Before starting the music, the instructor invited each dancer to con sult her inner "yoni," or source of female power. The divine feminine had already been a prominent character in the arc of the class, and the instructor kept implying that this energy was bringing us all together.
With enthusiastic earnestness, and at least some disregard for the way in which she was borrowing spiritual practices from other cultures, she sold the whole thing as honest female empowerment, tinged with a sense of the mystical. The women ate it up. They felt powerful. I only felt my body contract—it was like every one of my muscles wanted to curl up and shrink out of sight. I was grateful that, as a newcomer, I hadn't been asked to dance, as the discomfort that was growing within me would have made doing so absolutely impossible. The instructor dimmed the lights.

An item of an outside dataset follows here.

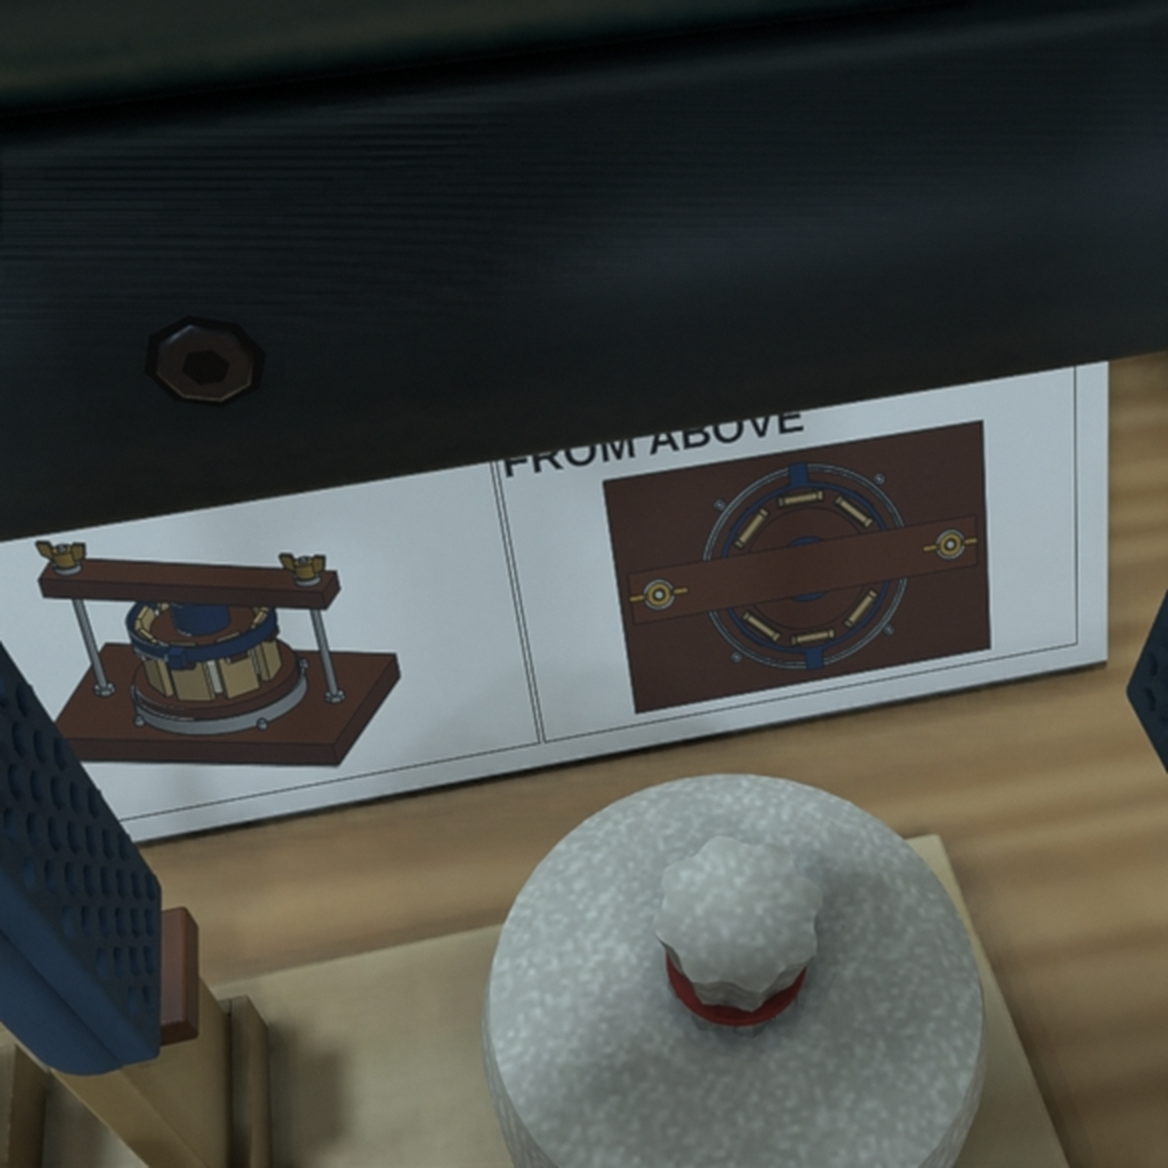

When it was my mom's turn, "Innuendo" rang out and, bolstered by Freddie's voice, she worked herself into a frenzy. She soared with the song, moving with its beats as if they had been made just to serve her body. "Re lease your mask," Freddie implored, but she had never even brought one. I huddled in the corner next to a woman sporting several different layers of fishnets, my face growing wet.
I was crying because I was moved by my mother's effervescence and might. And I was crying because of the sense of difference between us; another gendered rift. The grief that this invited felt so tangible that I had to push it out of my body, transmuted into water and salt. There was no divine feminine in me, no female energy, no inner goddess. Wherever it was inside of me that my yoni should have been, all I could find there was Freddie in the track pants, strutting across the Wembley stage.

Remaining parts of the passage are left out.